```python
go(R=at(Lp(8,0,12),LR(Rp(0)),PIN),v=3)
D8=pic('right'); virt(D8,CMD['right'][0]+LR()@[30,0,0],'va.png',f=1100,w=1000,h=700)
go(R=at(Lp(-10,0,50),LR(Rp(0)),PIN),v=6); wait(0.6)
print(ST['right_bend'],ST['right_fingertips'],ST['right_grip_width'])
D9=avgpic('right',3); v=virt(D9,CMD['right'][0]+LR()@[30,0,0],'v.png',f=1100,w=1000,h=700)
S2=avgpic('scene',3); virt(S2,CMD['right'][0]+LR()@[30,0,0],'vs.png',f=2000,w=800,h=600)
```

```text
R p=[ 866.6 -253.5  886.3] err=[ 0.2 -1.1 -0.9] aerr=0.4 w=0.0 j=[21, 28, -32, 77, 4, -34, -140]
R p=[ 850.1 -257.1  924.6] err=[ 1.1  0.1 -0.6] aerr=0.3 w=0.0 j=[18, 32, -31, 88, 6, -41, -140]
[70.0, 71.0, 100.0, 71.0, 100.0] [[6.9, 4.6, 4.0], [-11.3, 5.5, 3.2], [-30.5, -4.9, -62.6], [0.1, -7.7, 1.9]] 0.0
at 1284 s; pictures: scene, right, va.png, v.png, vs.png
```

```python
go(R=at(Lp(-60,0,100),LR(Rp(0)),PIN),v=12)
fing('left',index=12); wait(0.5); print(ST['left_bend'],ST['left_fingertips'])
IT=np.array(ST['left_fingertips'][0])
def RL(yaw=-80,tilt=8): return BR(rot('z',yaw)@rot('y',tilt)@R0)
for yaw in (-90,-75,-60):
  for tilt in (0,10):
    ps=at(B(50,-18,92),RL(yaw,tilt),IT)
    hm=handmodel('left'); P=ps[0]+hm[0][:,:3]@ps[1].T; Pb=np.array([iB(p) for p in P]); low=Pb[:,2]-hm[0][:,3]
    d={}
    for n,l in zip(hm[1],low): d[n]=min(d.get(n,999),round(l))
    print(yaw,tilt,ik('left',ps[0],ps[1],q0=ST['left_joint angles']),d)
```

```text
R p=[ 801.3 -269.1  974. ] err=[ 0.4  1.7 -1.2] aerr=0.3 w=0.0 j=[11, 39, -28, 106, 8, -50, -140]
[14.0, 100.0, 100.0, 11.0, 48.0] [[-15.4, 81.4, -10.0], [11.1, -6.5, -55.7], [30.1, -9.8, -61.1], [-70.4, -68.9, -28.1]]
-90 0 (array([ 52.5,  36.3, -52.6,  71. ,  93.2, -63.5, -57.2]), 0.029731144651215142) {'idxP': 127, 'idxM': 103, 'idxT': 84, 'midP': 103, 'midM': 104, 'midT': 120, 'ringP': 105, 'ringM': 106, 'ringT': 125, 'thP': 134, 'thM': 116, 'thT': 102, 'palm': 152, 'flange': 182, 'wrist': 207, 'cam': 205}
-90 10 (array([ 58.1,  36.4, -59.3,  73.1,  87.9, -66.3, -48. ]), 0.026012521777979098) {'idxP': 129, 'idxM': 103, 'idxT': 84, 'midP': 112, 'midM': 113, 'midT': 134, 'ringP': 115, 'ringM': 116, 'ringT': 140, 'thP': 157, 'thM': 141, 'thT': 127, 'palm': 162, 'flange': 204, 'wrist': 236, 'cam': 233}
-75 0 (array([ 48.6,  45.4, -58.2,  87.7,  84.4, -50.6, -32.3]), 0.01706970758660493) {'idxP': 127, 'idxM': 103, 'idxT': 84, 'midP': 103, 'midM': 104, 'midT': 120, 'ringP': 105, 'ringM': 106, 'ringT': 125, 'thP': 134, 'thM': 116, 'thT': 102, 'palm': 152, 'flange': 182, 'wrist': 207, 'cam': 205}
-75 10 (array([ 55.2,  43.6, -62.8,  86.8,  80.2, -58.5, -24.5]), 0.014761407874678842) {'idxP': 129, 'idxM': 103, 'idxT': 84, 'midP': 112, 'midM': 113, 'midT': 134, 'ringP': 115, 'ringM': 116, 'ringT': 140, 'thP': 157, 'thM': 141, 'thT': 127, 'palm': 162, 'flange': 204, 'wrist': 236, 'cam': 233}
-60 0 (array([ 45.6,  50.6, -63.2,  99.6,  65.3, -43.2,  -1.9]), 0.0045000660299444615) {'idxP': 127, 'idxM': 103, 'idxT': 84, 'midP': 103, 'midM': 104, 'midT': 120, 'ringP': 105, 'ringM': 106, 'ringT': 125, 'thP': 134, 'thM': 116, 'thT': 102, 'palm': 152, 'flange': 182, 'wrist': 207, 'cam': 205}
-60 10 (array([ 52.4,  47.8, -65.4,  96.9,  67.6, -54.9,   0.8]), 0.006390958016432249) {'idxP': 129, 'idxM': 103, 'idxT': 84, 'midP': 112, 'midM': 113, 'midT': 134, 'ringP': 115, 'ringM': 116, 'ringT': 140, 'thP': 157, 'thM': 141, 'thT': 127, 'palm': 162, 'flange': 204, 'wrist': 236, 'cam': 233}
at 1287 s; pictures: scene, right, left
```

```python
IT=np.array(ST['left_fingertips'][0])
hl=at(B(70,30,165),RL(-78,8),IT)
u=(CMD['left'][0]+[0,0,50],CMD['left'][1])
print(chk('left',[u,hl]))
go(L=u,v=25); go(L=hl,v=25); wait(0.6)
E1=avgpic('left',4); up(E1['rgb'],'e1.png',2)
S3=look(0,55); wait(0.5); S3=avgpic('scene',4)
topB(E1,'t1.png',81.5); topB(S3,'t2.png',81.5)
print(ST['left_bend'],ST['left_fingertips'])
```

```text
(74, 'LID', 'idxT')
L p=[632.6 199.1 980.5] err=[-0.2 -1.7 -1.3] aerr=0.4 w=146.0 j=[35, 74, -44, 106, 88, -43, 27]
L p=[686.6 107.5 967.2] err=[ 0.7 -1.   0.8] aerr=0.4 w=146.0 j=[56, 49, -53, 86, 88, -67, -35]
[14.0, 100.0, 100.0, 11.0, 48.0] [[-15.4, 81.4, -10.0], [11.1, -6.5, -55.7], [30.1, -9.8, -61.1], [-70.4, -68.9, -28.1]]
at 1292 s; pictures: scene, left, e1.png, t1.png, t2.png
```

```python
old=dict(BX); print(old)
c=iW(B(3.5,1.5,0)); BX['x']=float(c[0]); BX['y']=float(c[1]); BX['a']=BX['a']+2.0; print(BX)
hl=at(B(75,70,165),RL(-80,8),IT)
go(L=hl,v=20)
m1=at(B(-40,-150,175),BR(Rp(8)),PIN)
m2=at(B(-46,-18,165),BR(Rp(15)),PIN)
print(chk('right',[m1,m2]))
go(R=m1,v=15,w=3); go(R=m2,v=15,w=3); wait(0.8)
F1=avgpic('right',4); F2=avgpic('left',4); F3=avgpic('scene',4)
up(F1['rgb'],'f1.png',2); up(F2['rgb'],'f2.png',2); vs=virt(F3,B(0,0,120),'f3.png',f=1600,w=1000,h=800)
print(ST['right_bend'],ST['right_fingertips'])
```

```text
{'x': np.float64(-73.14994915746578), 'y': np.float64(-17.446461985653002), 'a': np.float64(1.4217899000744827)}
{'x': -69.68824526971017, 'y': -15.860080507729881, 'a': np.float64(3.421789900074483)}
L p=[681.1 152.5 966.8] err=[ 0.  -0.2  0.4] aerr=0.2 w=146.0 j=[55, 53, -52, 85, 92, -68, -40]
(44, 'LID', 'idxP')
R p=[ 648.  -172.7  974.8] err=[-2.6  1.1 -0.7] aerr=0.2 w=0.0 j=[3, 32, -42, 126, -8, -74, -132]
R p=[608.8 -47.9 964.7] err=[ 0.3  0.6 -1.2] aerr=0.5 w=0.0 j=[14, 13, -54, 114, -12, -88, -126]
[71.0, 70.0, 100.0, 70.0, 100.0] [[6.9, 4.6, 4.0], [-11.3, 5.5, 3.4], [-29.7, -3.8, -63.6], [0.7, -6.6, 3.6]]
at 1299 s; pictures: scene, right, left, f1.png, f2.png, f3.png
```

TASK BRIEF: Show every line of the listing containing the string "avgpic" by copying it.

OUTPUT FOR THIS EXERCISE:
D9=avgpic('right',3); v=virt(D9,CMD['right'][0]+LR()@[30,0,0],'v.png',f=1100,w=1000,h=700)
S2=avgpic('scene',3); virt(S2,CMD['right'][0]+LR()@[30,0,0],'vs.png',f=2000,w=800,h=600)
E1=avgpic('left',4); up(E1['rgb'],'e1.png',2)
S3=look(0,55); wait(0.5); S3=avgpic('scene',4)
F1=avgpic('right',4); F2=avgpic('left',4); F3=avgpic('scene',4)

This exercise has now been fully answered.